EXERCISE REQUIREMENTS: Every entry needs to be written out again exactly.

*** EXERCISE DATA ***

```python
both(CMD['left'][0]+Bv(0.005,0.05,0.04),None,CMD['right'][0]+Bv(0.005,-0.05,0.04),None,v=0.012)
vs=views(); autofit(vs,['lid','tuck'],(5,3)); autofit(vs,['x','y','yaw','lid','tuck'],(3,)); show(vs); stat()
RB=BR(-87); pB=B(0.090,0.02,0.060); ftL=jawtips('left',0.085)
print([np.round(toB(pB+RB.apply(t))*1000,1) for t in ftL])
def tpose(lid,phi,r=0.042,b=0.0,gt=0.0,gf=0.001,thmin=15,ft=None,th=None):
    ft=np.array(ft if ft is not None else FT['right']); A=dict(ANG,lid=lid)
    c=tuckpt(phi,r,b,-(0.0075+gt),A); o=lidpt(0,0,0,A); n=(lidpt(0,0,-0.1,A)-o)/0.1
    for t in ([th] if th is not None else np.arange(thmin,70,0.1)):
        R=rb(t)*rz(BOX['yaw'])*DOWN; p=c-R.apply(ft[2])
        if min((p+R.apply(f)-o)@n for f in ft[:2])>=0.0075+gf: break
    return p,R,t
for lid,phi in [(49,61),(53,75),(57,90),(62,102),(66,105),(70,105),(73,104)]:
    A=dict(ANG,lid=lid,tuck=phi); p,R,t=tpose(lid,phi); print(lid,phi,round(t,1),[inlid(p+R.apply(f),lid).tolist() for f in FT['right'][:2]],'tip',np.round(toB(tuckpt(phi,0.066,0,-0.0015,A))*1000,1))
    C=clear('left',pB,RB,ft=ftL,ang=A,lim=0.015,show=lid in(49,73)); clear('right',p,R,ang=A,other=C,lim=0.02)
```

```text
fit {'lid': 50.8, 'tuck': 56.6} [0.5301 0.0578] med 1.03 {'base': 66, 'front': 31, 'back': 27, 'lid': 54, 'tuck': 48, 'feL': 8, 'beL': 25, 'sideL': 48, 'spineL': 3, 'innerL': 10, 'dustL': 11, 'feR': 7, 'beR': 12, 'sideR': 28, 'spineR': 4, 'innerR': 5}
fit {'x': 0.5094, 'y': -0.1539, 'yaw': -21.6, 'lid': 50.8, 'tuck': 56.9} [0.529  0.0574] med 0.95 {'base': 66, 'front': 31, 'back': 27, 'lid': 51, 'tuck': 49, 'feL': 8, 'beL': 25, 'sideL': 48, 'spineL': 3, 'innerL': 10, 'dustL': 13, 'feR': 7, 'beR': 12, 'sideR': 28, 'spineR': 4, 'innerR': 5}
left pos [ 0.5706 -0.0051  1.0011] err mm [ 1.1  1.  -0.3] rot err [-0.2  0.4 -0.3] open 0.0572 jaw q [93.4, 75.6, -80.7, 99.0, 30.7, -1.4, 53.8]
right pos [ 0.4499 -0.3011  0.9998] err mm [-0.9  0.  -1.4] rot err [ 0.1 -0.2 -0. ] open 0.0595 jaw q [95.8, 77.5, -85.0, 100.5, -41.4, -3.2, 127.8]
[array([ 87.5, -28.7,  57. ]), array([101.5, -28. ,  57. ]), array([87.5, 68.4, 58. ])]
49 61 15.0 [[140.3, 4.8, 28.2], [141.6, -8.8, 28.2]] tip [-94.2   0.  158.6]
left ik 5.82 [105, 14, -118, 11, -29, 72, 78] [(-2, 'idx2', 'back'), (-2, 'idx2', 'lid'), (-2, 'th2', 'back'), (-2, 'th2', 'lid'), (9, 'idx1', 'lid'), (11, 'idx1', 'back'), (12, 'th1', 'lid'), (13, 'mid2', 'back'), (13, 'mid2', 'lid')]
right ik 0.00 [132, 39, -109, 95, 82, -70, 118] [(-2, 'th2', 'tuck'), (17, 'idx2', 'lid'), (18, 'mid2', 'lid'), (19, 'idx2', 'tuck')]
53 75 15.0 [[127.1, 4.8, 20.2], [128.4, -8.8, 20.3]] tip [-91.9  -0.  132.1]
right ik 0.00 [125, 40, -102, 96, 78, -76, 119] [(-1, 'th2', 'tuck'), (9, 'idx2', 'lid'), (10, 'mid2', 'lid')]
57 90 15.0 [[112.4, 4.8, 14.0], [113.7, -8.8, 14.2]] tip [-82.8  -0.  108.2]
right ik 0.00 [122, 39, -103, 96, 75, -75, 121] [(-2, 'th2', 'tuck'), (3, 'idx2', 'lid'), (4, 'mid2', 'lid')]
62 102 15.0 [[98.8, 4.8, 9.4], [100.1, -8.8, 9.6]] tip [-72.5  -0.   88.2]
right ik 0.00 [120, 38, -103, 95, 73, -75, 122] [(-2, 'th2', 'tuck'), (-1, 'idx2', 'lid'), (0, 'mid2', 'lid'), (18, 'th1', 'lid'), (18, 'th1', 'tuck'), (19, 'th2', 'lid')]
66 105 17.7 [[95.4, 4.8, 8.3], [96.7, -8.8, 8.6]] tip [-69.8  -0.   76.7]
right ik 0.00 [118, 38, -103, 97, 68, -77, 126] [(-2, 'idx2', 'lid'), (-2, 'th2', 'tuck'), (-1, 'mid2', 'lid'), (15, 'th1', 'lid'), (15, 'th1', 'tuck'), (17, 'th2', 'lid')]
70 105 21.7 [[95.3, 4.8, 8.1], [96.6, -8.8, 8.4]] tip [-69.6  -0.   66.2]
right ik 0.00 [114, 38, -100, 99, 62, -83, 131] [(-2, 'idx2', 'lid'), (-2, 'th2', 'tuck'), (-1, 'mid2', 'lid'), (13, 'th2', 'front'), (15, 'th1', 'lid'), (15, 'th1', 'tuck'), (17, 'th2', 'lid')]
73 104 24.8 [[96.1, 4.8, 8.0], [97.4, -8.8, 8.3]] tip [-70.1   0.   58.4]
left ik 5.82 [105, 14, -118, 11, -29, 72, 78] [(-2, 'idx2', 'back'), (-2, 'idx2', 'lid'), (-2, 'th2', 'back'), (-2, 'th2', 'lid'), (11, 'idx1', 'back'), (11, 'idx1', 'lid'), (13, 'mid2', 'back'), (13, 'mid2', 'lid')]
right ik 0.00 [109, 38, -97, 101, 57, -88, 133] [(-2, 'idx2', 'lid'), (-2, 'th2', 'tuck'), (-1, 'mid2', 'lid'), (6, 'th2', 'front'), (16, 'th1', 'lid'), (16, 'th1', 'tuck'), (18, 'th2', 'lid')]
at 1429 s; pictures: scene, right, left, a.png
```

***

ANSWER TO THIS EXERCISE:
```python
both(CMD['left'][0]+Bv(0.005,0.05,0.04),None,CMD['right'][0]+Bv(0.005,-0.05,0.04),None,v=0.012)
vs=views(); autofit(vs,['lid','tuck'],(5,3)); autofit(vs,['x','y','yaw','lid','tuck'],(3,)); show(vs); stat()
RB=BR(-87); pB=B(0.090,0.02,0.060); ftL=jawtips('left',0.085)
print([np.round(toB(pB+RB.apply(t))*1000,1) for t in ftL])
def tpose(lid,phi,r=0.042,b=0.0,gt=0.0,gf=0.001,thmin=15,ft=None,th=None):
    ft=np.array(ft if ft is not None else FT['right']); A=dict(ANG,lid=lid)
    c=tuckpt(phi,r,b,-(0.0075+gt),A); o=lidpt(0,0,0,A); n=(lidpt(0,0,-0.1,A)-o)/0.1
    for t in ([th] if th is not None else np.arange(thmin,70,0.1)):
        R=rb(t)*rz(BOX['yaw'])*DOWN; p=c-R.apply(ft[2])
        if min((p+R.apply(f)-o)@n for f in ft[:2])>=0.0075+gf: break
    return p,R,t
for lid,phi in [(49,61),(53,75),(57,90),(62,102),(66,105),(70,105),(73,104)]:
    A=dict(ANG,lid=lid,tuck=phi); p,R,t=tpose(lid,phi); print(lid,phi,round(t,1),[inlid(p+R.apply(f),lid).tolist() for f in FT['right'][:2]],'tip',np.round(toB(tuckpt(phi,0.066,0,-0.0015,A))*1000,1))
    C=clear('left',pB,RB,ft=ftL,ang=A,lim=0.015,show=lid in(49,73)); clear('right',p,R,ang=A,other=C,lim=0.02)
```

```text
fit {'lid': 50.8, 'tuck': 56.6} [0.5301 0.0578] med 1.03 {'base': 66, 'front': 31, 'back': 27, 'lid': 54, 'tuck': 48, 'feL': 8, 'beL': 25, 'sideL': 48, 'spineL': 3, 'innerL': 10, 'dustL': 11, 'feR': 7, 'beR': 12, 'sideR': 28, 'spineR': 4, 'innerR': 5}
fit {'x': 0.5094, 'y': -0.1539, 'yaw': -21.6, 'lid': 50.8, 'tuck': 56.9} [0.529  0.0574] med 0.95 {'base': 66, 'front': 31, 'back': 27, 'lid': 51, 'tuck': 49, 'feL': 8, 'beL': 25, 'sideL': 48, 'spineL': 3, 'innerL': 10, 'dustL': 13, 'feR': 7, 'beR': 12, 'sideR': 28, 'spineR': 4, 'innerR': 5}
left pos [ 0.5706 -0.0051  1.0011] err mm [ 1.1  1.  -0.3] rot err [-0.2  0.4 -0.3] open 0.0572 jaw q [93.4, 75.6, -80.7, 99.0, 30.7, -1.4, 53.8]
right pos [ 0.4499 -0.3011  0.9998] err mm [-0.9  0.  -1.4] rot err [ 0.1 -0.2 -0. ] open 0.0595 jaw q [95.8, 77.5, -85.0, 100.5, -41.4, -3.2, 127.8]
[array([ 87.5, -28.7,  57. ]), array([101.5, -28. ,  57. ]), array([87.5, 68.4, 58. ])]
49 61 15.0 [[140.3, 4.8, 28.2], [141.6, -8.8, 28.2]] tip [-94.2   0.  158.6]
left ik 5.82 [105, 14, -118, 11, -29, 72, 78] [(-2, 'idx2', 'back'), (-2, 'idx2', 'lid'), (-2, 'th2', 'back'), (-2, 'th2', 'lid'), (9, 'idx1', 'lid'), (11, 'idx1', 'back'), (12, 'th1', 'lid'), (13, 'mid2', 'back'), (13, 'mid2', 'lid')]
right ik 0.00 [132, 39, -109, 95, 82, -70, 118] [(-2, 'th2', 'tuck'), (17, 'idx2', 'lid'), (18, 'mid2', 'lid'), (19, 'idx2', 'tuck')]
53 75 15.0 [[127.1, 4.8, 20.2], [128.4, -8.8, 20.3]] tip [-91.9  -0.  132.1]
right ik 0.00 [125, 40, -102, 96, 78, -76, 119] [(-1, 'th2', 'tuck'), (9, 'idx2', 'lid'), (10, 'mid2', 'lid')]
57 90 15.0 [[112.4, 4.8, 14.0], [113.7, -8.8, 14.2]] tip [-82.8  -0.  108.2]
right ik 0.00 [122, 39, -103, 96, 75, -75, 121] [(-2, 'th2', 'tuck'), (3, 'idx2', 'lid'), (4, 'mid2', 'lid')]
62 102 15.0 [[98.8, 4.8, 9.4], [100.1, -8.8, 9.6]] tip [-72.5  -0.   88.2]
right ik 0.00 [120, 38, -103, 95, 73, -75, 122] [(-2, 'th2', 'tuck'), (-1, 'idx2', 'lid'), (0, 'mid2', 'lid'), (18, 'th1', 'lid'), (18, 'th1', 'tuck'), (19, 'th2', 'lid')]
66 105 17.7 [[95.4, 4.8, 8.3], [96.7, -8.8, 8.6]] tip [-69.8  -0.   76.7]
right ik 0.00 [118, 38, -103, 97, 68, -77, 126] [(-2, 'idx2', 'lid'), (-2, 'th2', 'tuck'), (-1, 'mid2', 'lid'), (15, 'th1', 'lid'), (15, 'th1', 'tuck'), (17, 'th2', 'lid')]
70 105 21.7 [[95.3, 4.8, 8.1], [96.6, -8.8, 8.4]] tip [-69.6  -0.   66.2]
right ik 0.00 [114, 38, -100, 99, 62, -83, 131] [(-2, 'idx2', 'lid'), (-2, 'th2', 'tuck'), (-1, 'mid2', 'lid'), (13, 'th2', 'front'), (15, 'th1', 'lid'), (15, 'th1', 'tuck'), (17, 'th2', 'lid')]
73 104 24.8 [[96.1, 4.8, 8.0], [97.4, -8.8, 8.3]] tip [-70.1   0.   58.4]
left ik 5.82 [105, 14, -118, 11, -29, 72, 78] [(-2, 'idx2', 'back'), (-2, 'idx2', 'lid'), (-2, 'th2', 'back'), (-2, 'th2', 'lid'), (11, 'idx1', 'back'), (11, 'idx1', 'lid'), (13, 'mid2', 'back'), (13, 'mid2', 'lid')]
right ik 0.00 [109, 38, -97, 101, 57, -88, 133] [(-2, 'idx2', 'lid'), (-2, 'th2', 'tuck'), (-1, 'mid2', 'lid'), (6, 'th2', 'front'), (16, 'th1', 'lid'), (16, 'th1', 'tuck'), (18, 'th2', 'lid')]
at 1429 s; pictures: scene, right, left, a.png
```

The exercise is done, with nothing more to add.